The Thai Senate’s decisive 141-0 vote Monday killing the
Pheu Thai Party’s blanket amnesty bill, which would have absolved everybody of
political guilt going back to 2004 and cleared the way for the return of
Thaksin Shinawatra from exile, is an indication of how badly the former prime
minister has misjudged Thailand’s political temperature.
Thailand had been sailing along relatively peacefully since
2011 elections brought Pheu Thai to power with a 252 vote majority and a strong
coalition of other parties in the 500-member lower house of parliament.
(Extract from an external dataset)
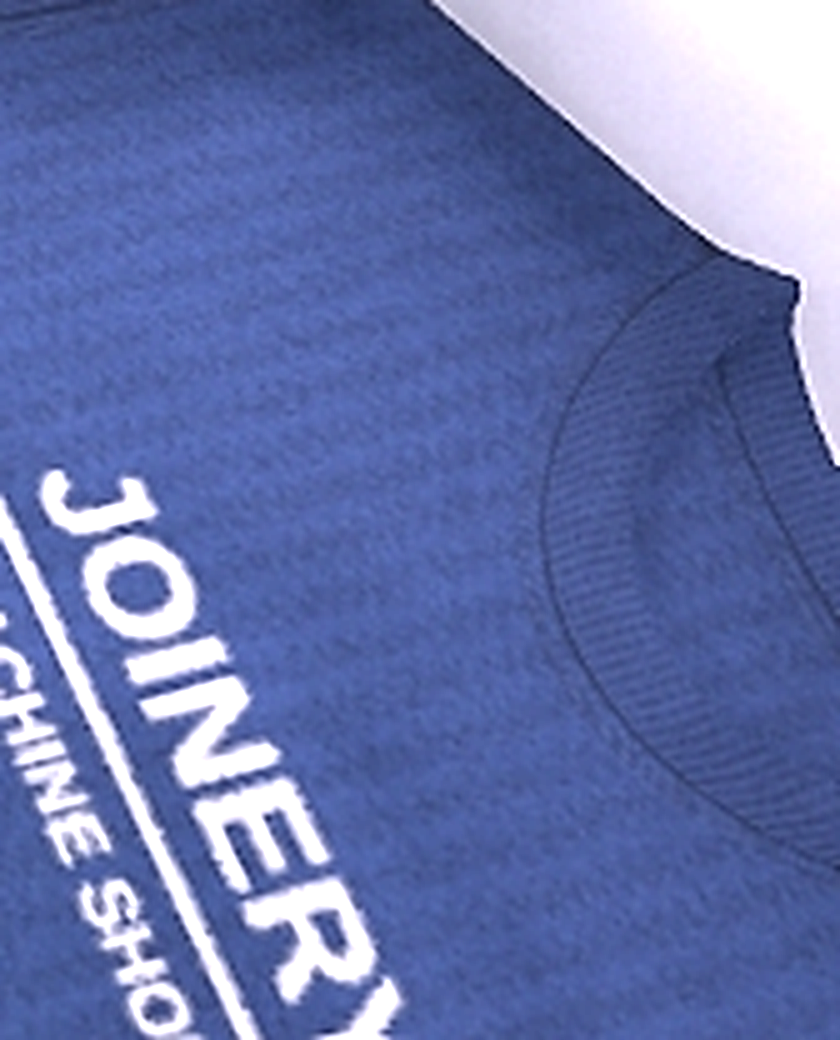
Today
it is unknown how much the failed bill may cost Thaksin and his party.
Just weeks ago, it appeared that Thaksin’s sister Yingluck
had managed the country’s politics skillfully enough to pilot the government
through to the next election in 2016 and, with the opposition Democrats in
continuing disarray, possibly to form a continuing dynasty for years to come.
Those hopes have now been dashed.
With noisy street demonstrations continuing despite the
failure of the amnesty measure, it is starting to appear that the public has
woken up. Nine members of the opposition Democrat Party led by former deputy
prime minister Suthep Thaugsuban, who resigned his position in parliament,
today called for a three-day general strike starting tomorrow for both the
public and private sector, demanding that businesses delay paying taxes, that
Thai flags be flown throughout the country, and in one particularly delicious
tactic, urging citizens to blow whistles at the sight of Prime Minister
Yingluck Shinawatra and Pheu Thai ministers.
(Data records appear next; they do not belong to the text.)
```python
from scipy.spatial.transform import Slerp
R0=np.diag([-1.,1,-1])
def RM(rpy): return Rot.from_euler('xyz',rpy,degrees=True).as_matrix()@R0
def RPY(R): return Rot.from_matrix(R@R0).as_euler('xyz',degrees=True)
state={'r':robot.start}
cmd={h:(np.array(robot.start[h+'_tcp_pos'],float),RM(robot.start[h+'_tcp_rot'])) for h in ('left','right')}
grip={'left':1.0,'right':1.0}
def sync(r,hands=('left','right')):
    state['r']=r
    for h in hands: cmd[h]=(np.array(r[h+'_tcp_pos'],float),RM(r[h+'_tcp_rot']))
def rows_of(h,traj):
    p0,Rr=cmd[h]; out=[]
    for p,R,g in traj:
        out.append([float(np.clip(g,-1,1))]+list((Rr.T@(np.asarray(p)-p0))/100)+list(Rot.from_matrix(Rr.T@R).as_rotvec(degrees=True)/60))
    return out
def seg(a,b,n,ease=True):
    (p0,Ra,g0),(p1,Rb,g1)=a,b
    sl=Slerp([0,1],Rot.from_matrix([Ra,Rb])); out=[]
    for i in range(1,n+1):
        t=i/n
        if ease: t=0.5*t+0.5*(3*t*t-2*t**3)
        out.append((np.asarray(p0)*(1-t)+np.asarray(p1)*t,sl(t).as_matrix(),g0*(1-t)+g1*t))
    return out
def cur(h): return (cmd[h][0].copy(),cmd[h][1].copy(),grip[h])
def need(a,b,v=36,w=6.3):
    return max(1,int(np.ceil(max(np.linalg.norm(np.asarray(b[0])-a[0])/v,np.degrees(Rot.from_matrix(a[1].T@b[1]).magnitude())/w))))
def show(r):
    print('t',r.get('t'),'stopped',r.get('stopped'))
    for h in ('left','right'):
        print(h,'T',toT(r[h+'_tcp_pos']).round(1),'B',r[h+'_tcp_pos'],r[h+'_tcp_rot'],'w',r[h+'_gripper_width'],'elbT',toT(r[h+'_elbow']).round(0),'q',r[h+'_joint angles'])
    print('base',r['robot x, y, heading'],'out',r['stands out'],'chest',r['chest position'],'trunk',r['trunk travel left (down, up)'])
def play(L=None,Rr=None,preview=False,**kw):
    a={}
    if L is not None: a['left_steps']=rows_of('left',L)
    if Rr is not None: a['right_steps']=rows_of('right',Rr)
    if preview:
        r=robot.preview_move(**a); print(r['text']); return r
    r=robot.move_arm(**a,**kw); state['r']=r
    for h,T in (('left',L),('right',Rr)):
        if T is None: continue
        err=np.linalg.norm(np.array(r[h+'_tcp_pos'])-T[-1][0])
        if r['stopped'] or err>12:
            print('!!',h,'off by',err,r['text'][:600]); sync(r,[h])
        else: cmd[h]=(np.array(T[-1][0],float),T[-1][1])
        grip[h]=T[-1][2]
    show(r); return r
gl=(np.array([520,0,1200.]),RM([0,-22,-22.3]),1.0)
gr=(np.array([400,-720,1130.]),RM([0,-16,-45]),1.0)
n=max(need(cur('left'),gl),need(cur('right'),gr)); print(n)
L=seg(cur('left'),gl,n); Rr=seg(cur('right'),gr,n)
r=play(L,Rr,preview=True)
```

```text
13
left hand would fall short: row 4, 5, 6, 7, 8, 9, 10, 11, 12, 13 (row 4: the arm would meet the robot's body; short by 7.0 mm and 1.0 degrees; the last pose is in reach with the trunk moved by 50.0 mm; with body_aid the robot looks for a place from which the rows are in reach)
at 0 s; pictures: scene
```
The Democrats, who have been largely quiescent since their
drubbing in the 2011 elections, in September said they would change their
tactics and take to the streets, a vow that has been largely ignored until now,
when citizen anger has boiled over in their favor. The disjointed urban elites
who have opposed Thaksin from the start have coalesced around the issue. Three
protest groups—the Anti-Thaksin Coalition, the People’s Democratic Force to
Overthrow Thaksinism and the Dhamma Army – some of them the remnants of the
People’s Alliance for Democracy – have reawakened their ambitions to bring down
the government.
While the Pheu Thai majority in Parliament means that could
be an empty threat, it may well be that the Thaksin phenomenon has now crested
on its own with the humiliating defeat of the bill and the people in the
streets baying for political blood. The Thaksin era began in 2001 with the
telecommunications magnate’s ascension to become Thailand’s prime minister and
has continued even through the 2006 coup that pushed him from power and the
court case that has kept him a fugitive from the law on charges of abuse of
power.
It won’t happen right away. Still enormously popular in
Thailand’s poverty-stricken northeast because of his populist social programs,
Thaksin jockeyed his politically inexperienced sister into position to act as
his surrogate and installed his top advisors to run her government.
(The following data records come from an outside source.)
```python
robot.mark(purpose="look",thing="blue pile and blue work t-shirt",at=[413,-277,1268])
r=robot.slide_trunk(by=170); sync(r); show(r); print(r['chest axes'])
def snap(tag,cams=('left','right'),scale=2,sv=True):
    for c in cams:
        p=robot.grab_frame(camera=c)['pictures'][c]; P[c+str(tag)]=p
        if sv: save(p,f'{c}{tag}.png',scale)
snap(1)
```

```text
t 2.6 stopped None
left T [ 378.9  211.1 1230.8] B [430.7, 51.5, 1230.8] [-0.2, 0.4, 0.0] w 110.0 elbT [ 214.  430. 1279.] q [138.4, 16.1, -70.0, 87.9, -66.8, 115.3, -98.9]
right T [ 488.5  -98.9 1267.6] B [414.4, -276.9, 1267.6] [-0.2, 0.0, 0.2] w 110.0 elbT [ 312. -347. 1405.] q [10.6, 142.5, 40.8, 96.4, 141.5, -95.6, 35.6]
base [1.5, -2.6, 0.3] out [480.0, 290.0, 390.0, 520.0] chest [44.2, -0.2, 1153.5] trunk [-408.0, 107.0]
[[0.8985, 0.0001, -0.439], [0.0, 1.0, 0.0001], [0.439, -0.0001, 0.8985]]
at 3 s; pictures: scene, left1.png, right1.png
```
However, even the most astute politician runs into trouble
taking the political temperature from 4,900 kilometers away. As Thitinan
Pongsudhirak, director of the Institute of Security and International Studies
at Chulalongkorn University wrote last week:
“Thaksin Shinawatra has achieved a feat undoable by other
Thais. By trying to absolve himself of a criminal conviction and other alleged
crimes and infractions, Thaksin has united his rank-and-file supporters and
opponents. What is now considered a radioactive blanket amnesty bill designed
to get him off the hook by exonerating others has closed the gaps among all
colors in structurally polarized Thailand. For diametrically different reasons,
all of the reds, yellows, multi-colors, and all other stripes are squarely
opposed to the amnesty bill, which has reached the Senate after passing the
Lower House.”
The outrage stems from the fact that the bill would absolve
everybody including former Prime Minister Abhisit Vejjajiva and his deputy,
Suthep Thaugsuban, for ordering troops to break up a two-month demonstration in
the middle of Bangkok, as well as Gen. Prayuth Chan-Ocha, who ordered the
troops to open fire on protests.
But it also has its roots in the fact that Thaksin apparently
believed his party could ramrod the bill through the lower house of parliament
in a 17-hour marathon that ended at 5:30 in the morning last Friday, then get
the Senate to ratify it. In the end, the Senate read the streets better than
Thaksin could from the other side of the earth. The measure generated an
instant backlash from all sides, with the potential to undermine justice as it
did and to strengthen the culture of impunity that has kept a long string of
politicians out of jail in Thailand for decades.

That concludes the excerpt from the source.